Fairy Jane was no doubt smirking to herself over the burgeoning success of her twisted little matchmaking scheme. I didn’t think anyone could argue that I wasn’t taking the romance at least somewhat seriously. Take tomorrow, for example: lunch with one guy, dinner with another. I was seriously in over my head.

12 

In which agreements are reached

Stopped at a light on Fifth Street, I realized I should probably head straight home, make myself some hot chocolate, and hunker down with my magical journal and its logic-defying key. I should be curious and eager to do some sleuthing—and I was. But right now, I didn’t want to read about Fairy Jane’s interference in other people’s lives—I wanted to deal with her meddling into mine. I needed some girl talk, and not the kind I was used to getting from next door.

Glancing at the clock on the dash—quarter after ten—I was pretty confident Beck was still up, either studying or defying the engineering stereotype in some way or another. I reached for the phone. She answered on the first ring.

“Beck! Hey, it’s Nicola.”

“Thank God! I left you a message hours ago, after I got your spazzed-out message, and I can only assume you have a very good reason for blowing me off?” The implication was obvious. “I’m ready to forgive. So anytime you’re ready ...”

I grinned, then bit the inside of my mouth. “Oh, I’m just calling to check in, see how your classes are going,” I lied.

There was a beat of silence on her end of the line, and I could hear funky music from unidentifiable instruments. My imagination ran wild, and I pictured an apartment with lots of jewel-toned floor pillows and dark wood, the air swirling with smoky incense. My nose wrinkled up a little.

“O-kay,” she said. “Things are good. I aced two exams this week—Control Systems and Lasers. Is that enough foreplay? Ready to get to the good stuff?”

“What?” It came out half-shocked, half-amused.

“I’m guessing you called with something more interesting than the day-to-day dramas in the College of Engineering, so as your very devoted mentee, let me just give you permission to gloss over my less-than-exciting life.”

My smile widened as I took a moment to revel in my life’s recent juiciness.

“Okay then. Way to go on the exams,” I said, trying to legitimatize our mentor / mentee relationship just slightly.

“Thank you. Now spill it. Or do you want a face-to-face? Because I’m totally up for it if you are. I’m actually a little burned out on studying, particularly while Talitha is trying her—well, belly, I suppose—at belly dancing. With all those little coins clinking and fabrics shimmying, it’s unbelievably distracting.”

“I’ll bet. Well, if you’re positive it wouldn’t be interrupting something more important, then in-person would be great.”

“Awesome. It’s Glow Bowl night at the Texas Union.”
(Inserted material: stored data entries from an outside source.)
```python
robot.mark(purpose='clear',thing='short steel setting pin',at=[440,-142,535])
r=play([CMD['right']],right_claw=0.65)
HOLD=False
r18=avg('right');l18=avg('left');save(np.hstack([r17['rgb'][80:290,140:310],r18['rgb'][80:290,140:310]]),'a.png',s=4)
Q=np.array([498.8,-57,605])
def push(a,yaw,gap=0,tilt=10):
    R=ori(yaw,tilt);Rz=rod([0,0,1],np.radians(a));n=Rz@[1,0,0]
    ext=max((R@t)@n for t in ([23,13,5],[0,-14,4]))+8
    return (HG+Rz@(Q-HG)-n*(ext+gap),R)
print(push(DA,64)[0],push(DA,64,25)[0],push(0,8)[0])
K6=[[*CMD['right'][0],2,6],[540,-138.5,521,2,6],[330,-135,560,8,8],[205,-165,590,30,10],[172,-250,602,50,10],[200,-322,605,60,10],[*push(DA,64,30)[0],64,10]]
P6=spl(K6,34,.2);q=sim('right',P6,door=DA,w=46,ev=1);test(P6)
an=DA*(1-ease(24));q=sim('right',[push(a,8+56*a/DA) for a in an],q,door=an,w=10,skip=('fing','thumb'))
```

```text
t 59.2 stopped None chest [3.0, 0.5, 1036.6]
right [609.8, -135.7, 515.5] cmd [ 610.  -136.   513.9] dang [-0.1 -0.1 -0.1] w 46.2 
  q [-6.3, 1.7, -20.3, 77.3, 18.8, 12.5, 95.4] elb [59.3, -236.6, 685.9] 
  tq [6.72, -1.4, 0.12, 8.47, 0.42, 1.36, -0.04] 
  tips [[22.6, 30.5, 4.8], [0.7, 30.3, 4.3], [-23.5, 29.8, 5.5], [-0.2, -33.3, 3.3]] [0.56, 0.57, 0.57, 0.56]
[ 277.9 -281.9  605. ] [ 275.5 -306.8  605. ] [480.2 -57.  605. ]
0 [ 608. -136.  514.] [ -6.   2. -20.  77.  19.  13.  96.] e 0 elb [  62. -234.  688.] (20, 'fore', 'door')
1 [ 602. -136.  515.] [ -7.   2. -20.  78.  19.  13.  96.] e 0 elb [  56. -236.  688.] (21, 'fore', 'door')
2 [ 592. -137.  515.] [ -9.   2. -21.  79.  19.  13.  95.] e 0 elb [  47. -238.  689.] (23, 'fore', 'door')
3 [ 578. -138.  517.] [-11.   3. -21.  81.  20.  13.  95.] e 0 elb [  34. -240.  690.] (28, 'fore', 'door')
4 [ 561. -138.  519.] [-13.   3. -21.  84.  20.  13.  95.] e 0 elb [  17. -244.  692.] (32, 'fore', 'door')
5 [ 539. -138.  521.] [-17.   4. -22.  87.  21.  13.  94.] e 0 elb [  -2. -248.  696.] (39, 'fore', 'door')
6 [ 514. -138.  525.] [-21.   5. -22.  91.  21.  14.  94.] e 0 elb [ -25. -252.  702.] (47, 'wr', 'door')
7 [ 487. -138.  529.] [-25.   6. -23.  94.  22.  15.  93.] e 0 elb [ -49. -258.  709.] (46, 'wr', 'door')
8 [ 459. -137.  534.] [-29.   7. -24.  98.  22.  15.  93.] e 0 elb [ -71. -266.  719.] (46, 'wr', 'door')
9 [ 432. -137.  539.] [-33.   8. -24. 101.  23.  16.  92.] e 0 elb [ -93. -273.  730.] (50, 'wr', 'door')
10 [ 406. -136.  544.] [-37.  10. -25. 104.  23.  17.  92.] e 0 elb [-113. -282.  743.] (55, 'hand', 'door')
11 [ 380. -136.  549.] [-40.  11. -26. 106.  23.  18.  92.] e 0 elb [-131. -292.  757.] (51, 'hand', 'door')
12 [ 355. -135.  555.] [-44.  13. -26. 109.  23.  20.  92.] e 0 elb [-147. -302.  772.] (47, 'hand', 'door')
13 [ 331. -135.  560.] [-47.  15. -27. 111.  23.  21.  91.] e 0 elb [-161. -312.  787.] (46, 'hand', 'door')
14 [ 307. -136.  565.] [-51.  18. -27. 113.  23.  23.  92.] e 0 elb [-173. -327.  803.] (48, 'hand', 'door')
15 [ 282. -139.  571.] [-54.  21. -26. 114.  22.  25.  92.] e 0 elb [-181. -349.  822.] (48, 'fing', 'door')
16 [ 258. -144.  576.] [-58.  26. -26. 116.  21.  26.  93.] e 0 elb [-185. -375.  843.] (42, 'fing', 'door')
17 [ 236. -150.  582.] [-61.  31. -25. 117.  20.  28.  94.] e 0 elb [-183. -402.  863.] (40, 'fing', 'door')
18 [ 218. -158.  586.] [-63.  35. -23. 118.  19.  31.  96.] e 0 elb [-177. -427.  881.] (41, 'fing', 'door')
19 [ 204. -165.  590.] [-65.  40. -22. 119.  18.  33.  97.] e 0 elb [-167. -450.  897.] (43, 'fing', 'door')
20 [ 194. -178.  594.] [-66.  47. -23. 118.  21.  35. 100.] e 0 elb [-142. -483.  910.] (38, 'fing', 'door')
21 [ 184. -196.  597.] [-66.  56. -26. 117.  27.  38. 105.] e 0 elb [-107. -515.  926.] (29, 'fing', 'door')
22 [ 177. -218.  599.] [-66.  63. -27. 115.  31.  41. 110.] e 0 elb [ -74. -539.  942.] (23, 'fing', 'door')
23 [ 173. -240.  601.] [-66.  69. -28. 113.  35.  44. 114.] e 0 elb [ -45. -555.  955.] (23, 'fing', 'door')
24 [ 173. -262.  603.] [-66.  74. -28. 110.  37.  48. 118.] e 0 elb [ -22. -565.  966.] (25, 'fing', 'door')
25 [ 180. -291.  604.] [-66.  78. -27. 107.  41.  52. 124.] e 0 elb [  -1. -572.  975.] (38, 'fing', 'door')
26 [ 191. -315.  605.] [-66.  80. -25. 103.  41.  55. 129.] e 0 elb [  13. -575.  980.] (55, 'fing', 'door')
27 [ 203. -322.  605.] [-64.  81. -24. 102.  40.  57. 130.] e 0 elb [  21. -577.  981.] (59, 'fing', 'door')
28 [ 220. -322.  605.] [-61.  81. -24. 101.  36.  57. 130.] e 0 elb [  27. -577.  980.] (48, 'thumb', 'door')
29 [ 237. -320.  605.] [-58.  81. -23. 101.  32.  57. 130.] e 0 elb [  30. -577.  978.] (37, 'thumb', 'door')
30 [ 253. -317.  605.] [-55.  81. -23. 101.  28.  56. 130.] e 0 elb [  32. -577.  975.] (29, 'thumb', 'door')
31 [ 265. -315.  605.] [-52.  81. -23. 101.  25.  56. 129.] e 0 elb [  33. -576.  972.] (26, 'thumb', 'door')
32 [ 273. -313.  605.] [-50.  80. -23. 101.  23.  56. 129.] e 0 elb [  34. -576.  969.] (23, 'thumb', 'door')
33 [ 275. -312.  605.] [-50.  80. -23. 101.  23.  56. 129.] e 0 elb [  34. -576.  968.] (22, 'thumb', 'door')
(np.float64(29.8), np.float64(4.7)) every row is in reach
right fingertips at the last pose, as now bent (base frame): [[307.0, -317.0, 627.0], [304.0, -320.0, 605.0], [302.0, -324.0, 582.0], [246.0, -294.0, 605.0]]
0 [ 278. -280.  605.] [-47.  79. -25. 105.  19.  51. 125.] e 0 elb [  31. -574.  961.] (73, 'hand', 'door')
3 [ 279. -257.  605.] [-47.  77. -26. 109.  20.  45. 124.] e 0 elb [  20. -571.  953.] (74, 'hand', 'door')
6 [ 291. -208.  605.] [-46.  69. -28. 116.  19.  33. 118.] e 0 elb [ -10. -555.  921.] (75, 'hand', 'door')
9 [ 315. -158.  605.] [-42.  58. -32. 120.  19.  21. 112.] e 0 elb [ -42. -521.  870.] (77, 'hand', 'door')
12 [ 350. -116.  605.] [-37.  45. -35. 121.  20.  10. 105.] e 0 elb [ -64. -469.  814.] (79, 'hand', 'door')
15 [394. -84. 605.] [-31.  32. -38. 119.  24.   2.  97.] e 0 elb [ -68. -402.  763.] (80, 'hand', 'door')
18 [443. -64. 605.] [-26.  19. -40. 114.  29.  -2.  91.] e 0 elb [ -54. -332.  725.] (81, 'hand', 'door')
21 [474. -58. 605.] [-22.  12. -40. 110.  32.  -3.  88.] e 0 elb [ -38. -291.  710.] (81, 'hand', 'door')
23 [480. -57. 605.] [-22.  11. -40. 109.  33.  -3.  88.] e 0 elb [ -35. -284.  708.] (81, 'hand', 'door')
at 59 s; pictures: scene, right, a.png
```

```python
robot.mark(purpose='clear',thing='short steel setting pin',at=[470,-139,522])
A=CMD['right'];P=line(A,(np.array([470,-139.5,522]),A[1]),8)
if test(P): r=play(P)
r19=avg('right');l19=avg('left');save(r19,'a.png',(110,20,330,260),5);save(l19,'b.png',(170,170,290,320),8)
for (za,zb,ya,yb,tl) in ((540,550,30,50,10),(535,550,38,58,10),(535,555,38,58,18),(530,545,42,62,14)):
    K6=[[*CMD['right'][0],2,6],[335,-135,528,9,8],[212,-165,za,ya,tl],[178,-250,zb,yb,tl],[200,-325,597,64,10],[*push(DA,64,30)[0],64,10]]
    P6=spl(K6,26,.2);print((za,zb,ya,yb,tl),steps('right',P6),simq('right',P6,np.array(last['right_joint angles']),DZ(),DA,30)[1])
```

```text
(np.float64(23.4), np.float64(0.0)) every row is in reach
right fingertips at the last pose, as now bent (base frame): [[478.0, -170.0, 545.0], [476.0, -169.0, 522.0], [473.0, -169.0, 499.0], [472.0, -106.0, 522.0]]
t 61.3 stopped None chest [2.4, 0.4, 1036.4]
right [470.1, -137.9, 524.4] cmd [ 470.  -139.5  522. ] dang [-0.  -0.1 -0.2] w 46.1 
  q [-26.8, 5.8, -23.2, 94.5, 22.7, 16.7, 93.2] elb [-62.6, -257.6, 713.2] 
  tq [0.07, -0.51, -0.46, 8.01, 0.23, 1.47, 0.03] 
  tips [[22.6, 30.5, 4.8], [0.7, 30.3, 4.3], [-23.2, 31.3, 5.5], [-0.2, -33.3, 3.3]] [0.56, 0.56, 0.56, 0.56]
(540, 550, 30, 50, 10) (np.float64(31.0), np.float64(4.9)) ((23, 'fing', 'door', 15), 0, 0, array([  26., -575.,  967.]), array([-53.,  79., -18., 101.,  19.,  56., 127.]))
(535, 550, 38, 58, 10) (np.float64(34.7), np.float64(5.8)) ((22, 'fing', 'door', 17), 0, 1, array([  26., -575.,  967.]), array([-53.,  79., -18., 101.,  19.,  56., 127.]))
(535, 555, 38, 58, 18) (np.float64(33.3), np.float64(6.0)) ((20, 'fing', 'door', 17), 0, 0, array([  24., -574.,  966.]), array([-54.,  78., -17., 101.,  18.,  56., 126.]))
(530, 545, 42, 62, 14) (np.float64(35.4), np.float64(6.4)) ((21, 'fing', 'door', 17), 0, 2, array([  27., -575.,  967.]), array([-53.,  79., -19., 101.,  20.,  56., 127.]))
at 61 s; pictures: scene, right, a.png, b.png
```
My eyebrows came together in uncertainty. “Glow Bowl night?”

“Come on! It’s the perfect place to gossip—no one will overhear a thing.”

Somehow I found myself agreeing to that, and ten minutes later, I was descending underground, into the din. Between the music (that rock / rap combo stuff), the crack of pool balls, the smack of bowling pins, and the animated conversation, I felt confident my secrets would stay with me. Beck would be lucky to pick up the general gist.